Soooo, guess who’s the dumbarse who totes picked a tinnie based on its purty label! Was expecting a watermelony gose like the one I’d tried at Bar SK but accidentally got one that tastes like seaweed and a bitter lager – which is actually the pilsner influence! And no, the seaweed isn’t gross, and – bear with me – isn’t awful! Goses are supposed to be salty anyway, and this had that savoury, clean Mex-lagerish thing happening that went well with my matcha ice cream splurge. It’s sort of sad that just as I was really digging ‘Down She Gose’, it finished!

Just as it was starting to warm up and get less lager-pilsnerish, it was GONE. Having said that, in terms of gose-country, it’s not that salty or sour, but that might make it an entry-level beer into that style (protip: now you know what to get for your beer-nerdy family member/friend/colleague etc.).

If you have a perv on their website, they have quite a few fab tinnies (the grapefruit and marigold saison sounds divine?!).
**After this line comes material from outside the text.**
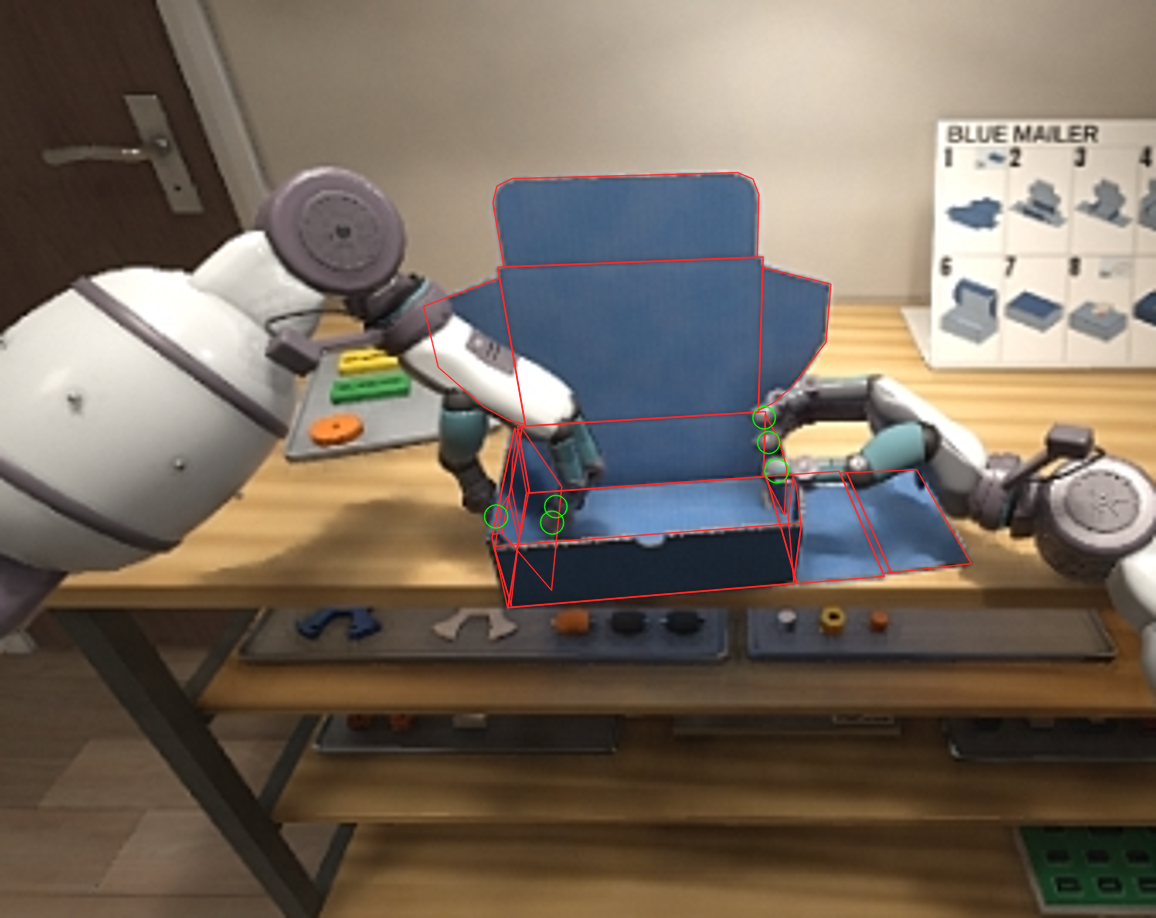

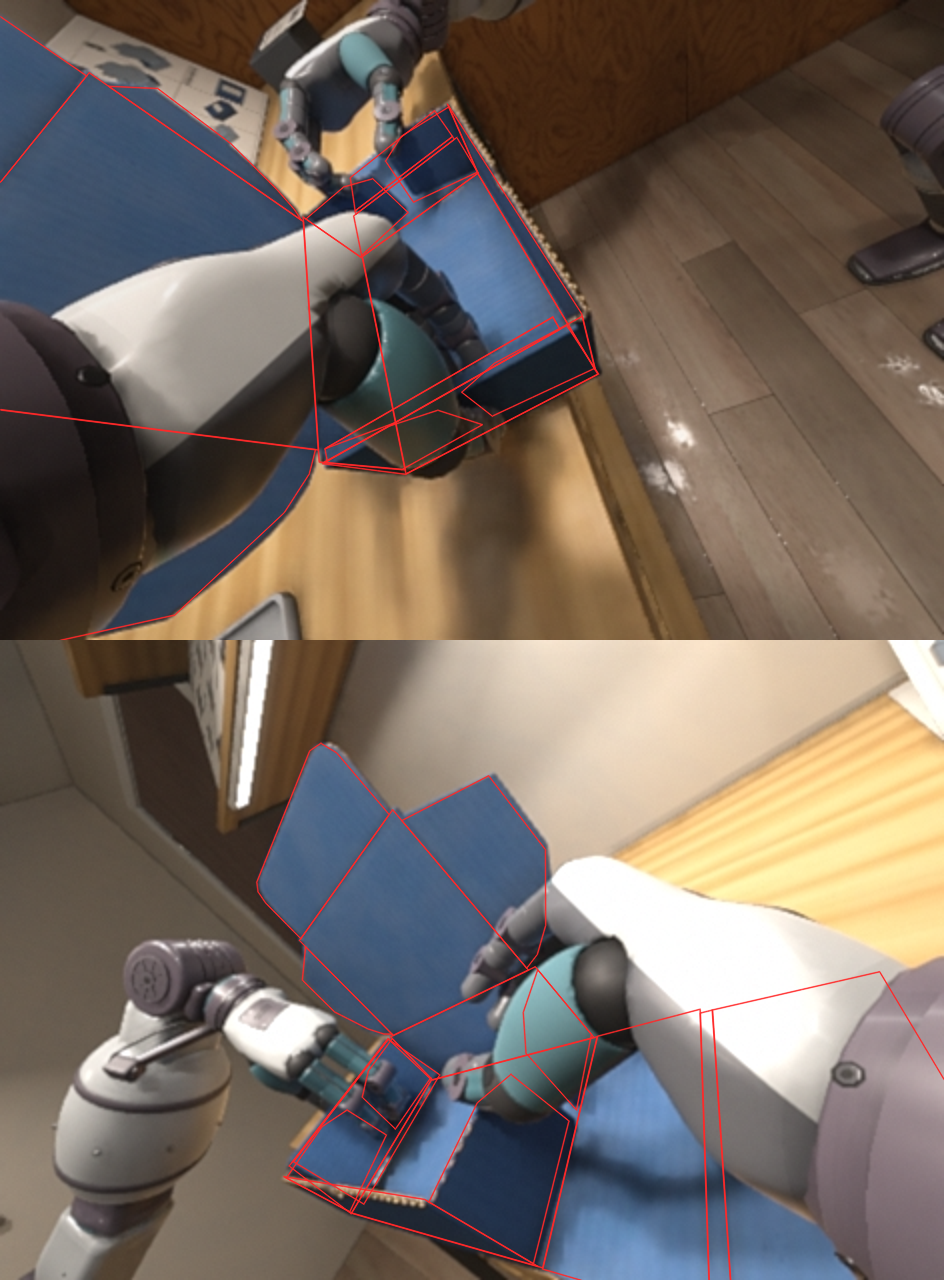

Anyway, keep an open mind and palate! Seaweed-salty low-booze beer is way better than you think it’d sound. Besides, this is Melbourne, we’re used to assaulting newfangled sensations!

In acknowledging that not everyone wants to drink alcohol, a great non-alcoholic alternative might be genmaicha (Japanese roasted rice green tea). Of course it goes well with sushi, and light, subtle flavours. Hit me up with hiyayakko right now, please!

*sings* it’s gonna be alright…with Gigiiiiiiii…

*worth watching the whole thing, but from 4’24” is why I’ve hotlinked it!